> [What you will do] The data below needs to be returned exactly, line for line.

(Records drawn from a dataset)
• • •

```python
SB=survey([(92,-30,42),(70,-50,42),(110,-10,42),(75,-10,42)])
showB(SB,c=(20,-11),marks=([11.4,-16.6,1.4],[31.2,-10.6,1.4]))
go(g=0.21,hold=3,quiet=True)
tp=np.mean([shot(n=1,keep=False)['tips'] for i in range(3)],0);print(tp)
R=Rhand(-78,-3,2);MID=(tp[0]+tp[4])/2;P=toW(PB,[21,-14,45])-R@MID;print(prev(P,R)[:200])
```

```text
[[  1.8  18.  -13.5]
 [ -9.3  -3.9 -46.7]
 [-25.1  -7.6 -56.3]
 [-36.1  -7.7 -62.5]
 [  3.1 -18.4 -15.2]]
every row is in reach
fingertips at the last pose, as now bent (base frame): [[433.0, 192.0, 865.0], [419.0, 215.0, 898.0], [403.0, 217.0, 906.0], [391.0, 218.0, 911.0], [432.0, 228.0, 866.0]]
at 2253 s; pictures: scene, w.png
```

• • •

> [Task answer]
```python
SB=survey([(92,-30,42),(70,-50,42),(110,-10,42),(75,-10,42)])
showB(SB,c=(20,-11),marks=([11.4,-16.6,1.4],[31.2,-10.6,1.4]))
go(g=0.21,hold=3,quiet=True)
tp=np.mean([shot(n=1,keep=False)['tips'] for i in range(3)],0);print(tp)
R=Rhand(-78,-3,2);MID=(tp[0]+tp[4])/2;P=toW(PB,[21,-14,45])-R@MID;print(prev(P,R)[:200])
```

```text
[[  1.8  18.  -13.5]
 [ -9.3  -3.9 -46.7]
 [-25.1  -7.6 -56.3]
 [-36.1  -7.7 -62.5]
 [  3.1 -18.4 -15.2]]
every row is in reach
fingertips at the last pose, as now bent (base frame): [[433.0, 192.0, 865.0], [419.0, 215.0, 898.0], [403.0, 217.0, 906.0], [391.0, 218.0, 911.0], [432.0, 228.0, 866.0]]
at 2253 s; pictures: scene, w.png
```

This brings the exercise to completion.